Printable Electronics: Materials and Processes
Abstract:
The manufacturing of complex multi-layer circuits over large areas in a reel-to-reel configuration has been one of the driving forces in the organic electronics field. At DuPont, we have focused on evaluating two possible commercial routes: thermal imaging, for the manufacturing of electrophoretic displays and, very recently, micro-contact printing, for the R-2-R printing of RFID tags. Concurrently, we have developed a palette of printable materials that includes printable “functional inks” such as conducting and semiconducting composites and high-resolution printing plates. The very interesting properties of our conducting and semiconducting carbon nanotubes composites will be discussed. In the semiconducting composites a geometrical modification of the channel length, achieved via the formation of nearly percolating carbon nanotube networks connected via organic semiconducting links, leads to a 2-fold increase in device transconductance.

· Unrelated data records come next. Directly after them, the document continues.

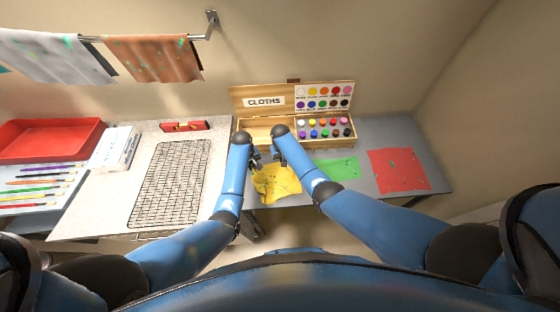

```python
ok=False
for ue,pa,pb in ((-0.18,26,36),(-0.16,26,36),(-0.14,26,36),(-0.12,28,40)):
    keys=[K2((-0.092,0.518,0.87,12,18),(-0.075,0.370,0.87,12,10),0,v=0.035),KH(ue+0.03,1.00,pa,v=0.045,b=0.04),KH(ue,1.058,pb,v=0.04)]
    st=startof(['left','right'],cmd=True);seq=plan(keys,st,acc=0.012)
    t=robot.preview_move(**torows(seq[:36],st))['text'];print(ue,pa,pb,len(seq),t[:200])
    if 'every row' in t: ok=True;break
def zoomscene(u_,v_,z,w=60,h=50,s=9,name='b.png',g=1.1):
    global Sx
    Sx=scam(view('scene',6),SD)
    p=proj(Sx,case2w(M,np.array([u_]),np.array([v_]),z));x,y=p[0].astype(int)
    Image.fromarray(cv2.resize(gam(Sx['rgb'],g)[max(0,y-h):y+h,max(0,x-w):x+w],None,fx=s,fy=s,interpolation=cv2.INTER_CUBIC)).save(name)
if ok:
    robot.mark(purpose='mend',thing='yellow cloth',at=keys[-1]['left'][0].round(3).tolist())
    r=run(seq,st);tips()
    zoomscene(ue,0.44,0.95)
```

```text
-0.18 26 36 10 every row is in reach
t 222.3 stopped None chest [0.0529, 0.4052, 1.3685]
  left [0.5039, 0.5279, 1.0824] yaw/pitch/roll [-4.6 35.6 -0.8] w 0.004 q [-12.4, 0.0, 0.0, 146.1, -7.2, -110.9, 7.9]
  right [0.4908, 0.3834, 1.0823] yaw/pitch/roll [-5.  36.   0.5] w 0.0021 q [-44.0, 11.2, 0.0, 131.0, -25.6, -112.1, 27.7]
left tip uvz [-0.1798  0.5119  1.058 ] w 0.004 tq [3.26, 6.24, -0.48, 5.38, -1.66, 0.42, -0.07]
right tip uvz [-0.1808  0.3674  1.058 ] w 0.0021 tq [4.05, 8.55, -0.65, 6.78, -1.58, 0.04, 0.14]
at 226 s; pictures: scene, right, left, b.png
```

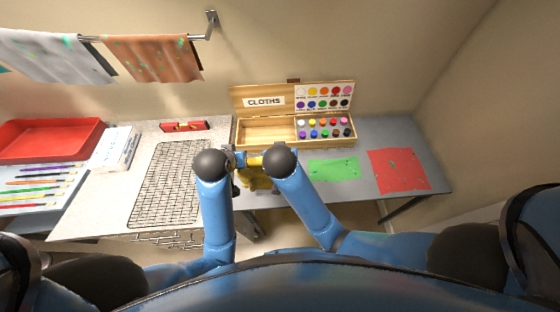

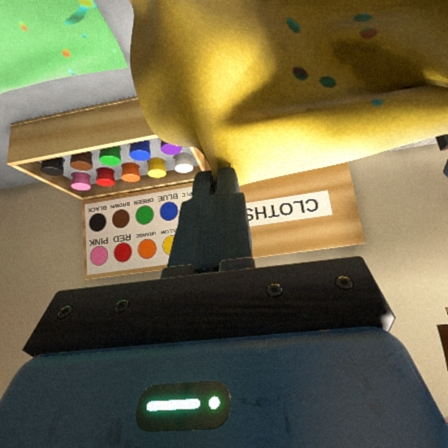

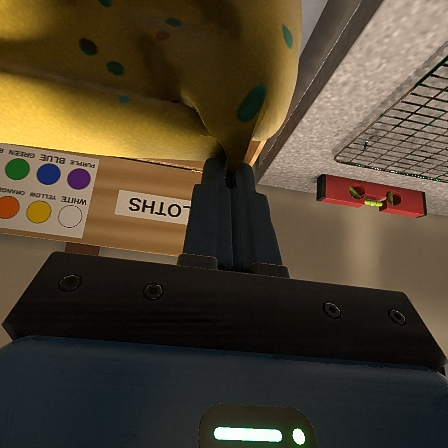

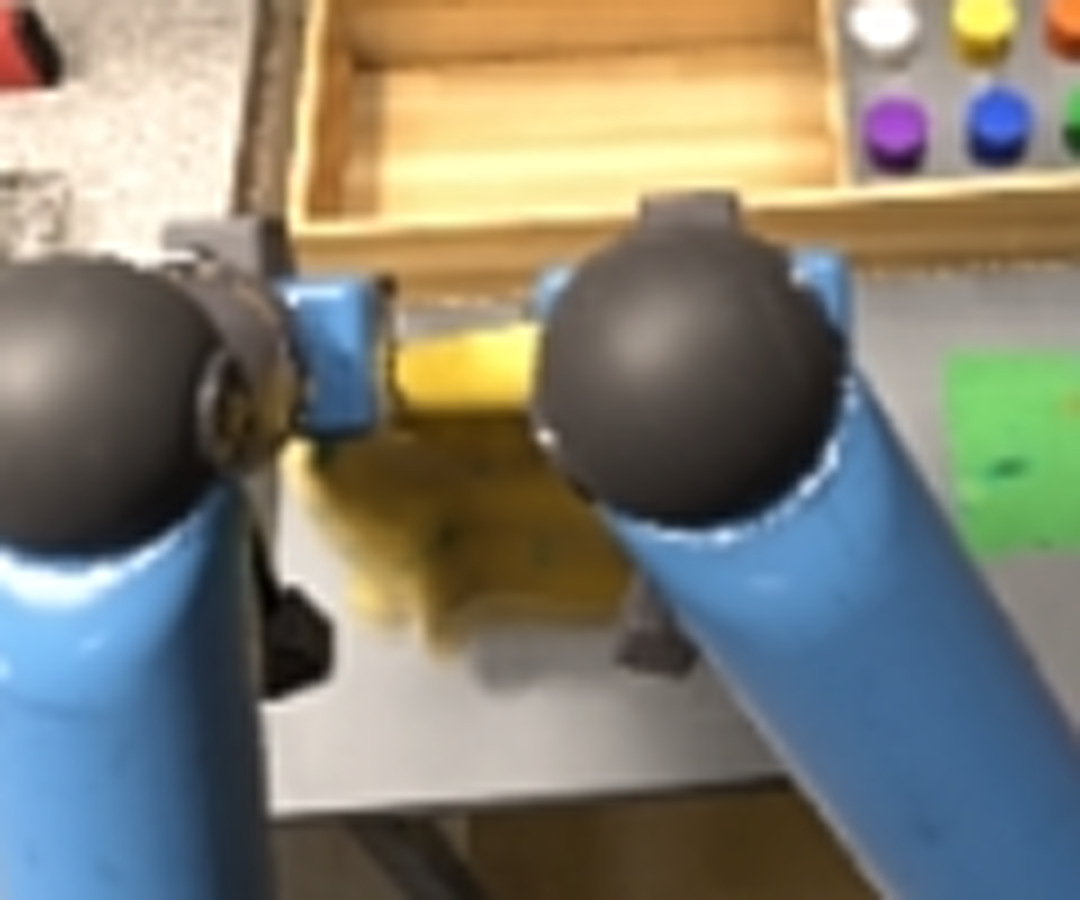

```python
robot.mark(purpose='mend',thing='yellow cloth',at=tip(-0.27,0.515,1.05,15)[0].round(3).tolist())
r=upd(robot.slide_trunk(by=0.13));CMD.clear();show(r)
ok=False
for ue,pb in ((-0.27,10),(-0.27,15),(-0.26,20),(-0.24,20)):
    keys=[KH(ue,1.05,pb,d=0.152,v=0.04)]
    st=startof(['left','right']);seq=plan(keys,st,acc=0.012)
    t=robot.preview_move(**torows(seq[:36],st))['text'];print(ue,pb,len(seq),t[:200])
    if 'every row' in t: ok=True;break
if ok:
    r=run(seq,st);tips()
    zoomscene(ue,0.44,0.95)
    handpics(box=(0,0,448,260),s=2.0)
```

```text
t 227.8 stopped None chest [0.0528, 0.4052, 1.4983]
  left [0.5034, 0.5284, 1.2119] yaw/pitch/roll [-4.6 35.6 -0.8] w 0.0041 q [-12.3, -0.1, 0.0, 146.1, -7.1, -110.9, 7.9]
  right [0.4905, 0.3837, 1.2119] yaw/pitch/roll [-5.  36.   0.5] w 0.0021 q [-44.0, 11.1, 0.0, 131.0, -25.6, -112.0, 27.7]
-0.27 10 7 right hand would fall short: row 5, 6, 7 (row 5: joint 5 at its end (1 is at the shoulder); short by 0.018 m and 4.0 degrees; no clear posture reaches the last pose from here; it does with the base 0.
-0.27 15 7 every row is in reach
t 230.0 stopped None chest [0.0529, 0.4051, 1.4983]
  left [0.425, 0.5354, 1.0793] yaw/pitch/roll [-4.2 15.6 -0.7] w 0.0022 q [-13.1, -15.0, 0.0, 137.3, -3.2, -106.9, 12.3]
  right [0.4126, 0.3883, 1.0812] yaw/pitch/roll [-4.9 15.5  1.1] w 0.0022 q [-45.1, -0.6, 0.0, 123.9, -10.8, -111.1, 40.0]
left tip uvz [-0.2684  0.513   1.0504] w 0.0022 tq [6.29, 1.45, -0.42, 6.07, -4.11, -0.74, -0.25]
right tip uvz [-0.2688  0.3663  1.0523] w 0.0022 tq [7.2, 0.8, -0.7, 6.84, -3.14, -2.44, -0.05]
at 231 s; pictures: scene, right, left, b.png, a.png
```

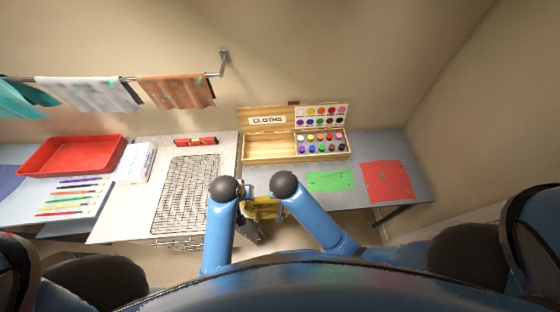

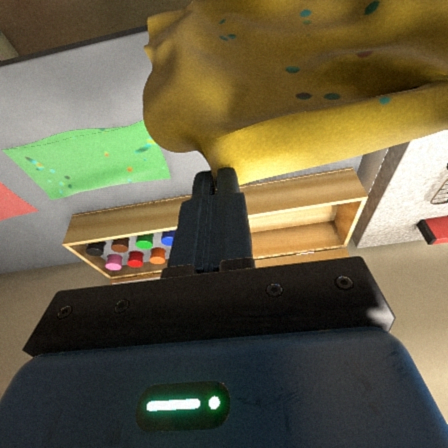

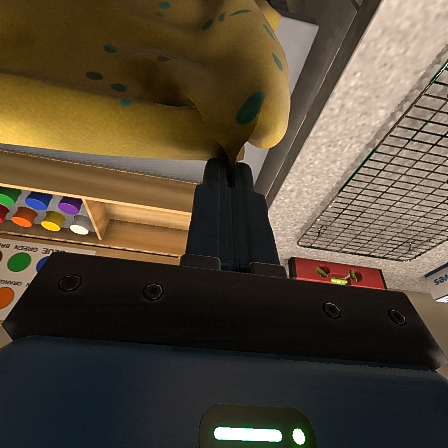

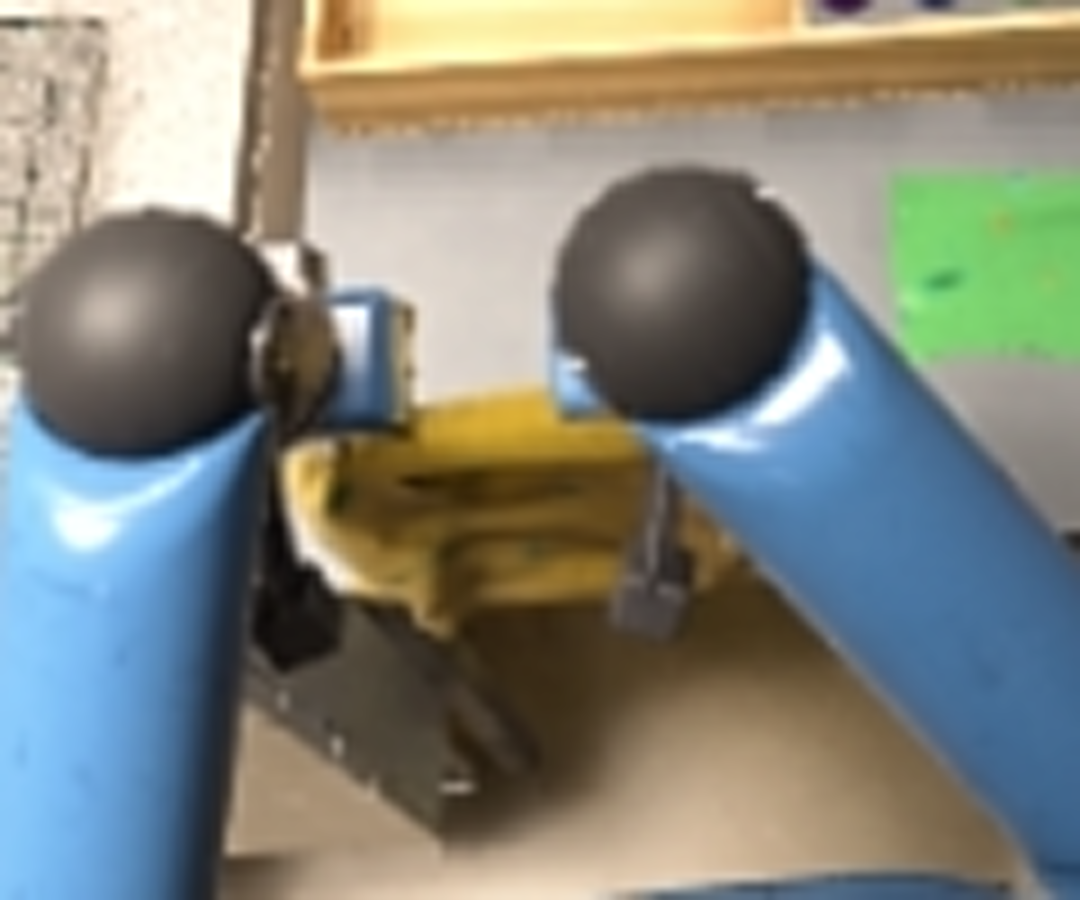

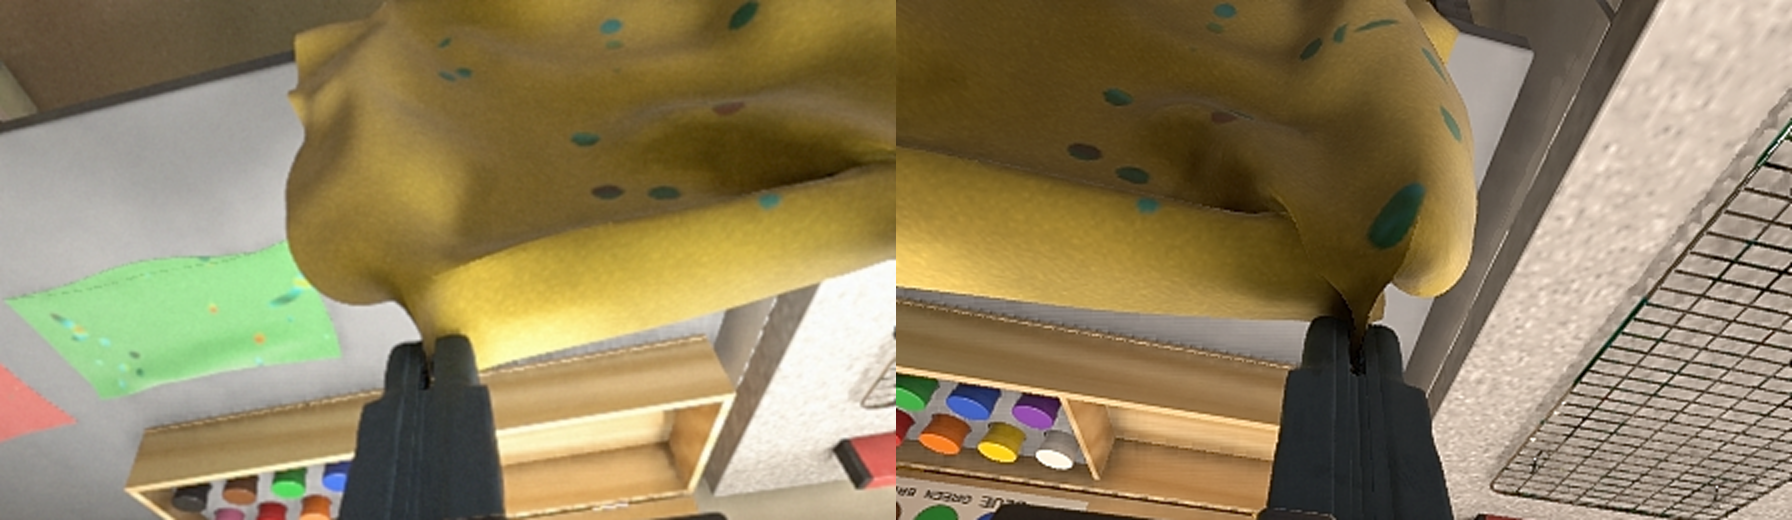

The formation of field-induced percolating networks allow for the fabrication of high-transconductance transistors having relatively large source to drain distances that can be manufactured by commercially available printing techniques. We have recently developed high-resolution, solvent resistant printing plates as a stepping-stone to high-resolution reel-to-reel electronics. Thus extending flexography into the high-resolution arena. Unlike conventional lithography, micro-contact printing; not requiring sacrificial resists, developers, and etchants; maybe compatible with a wider range of materials and substrates currently utilized in plastic electronics.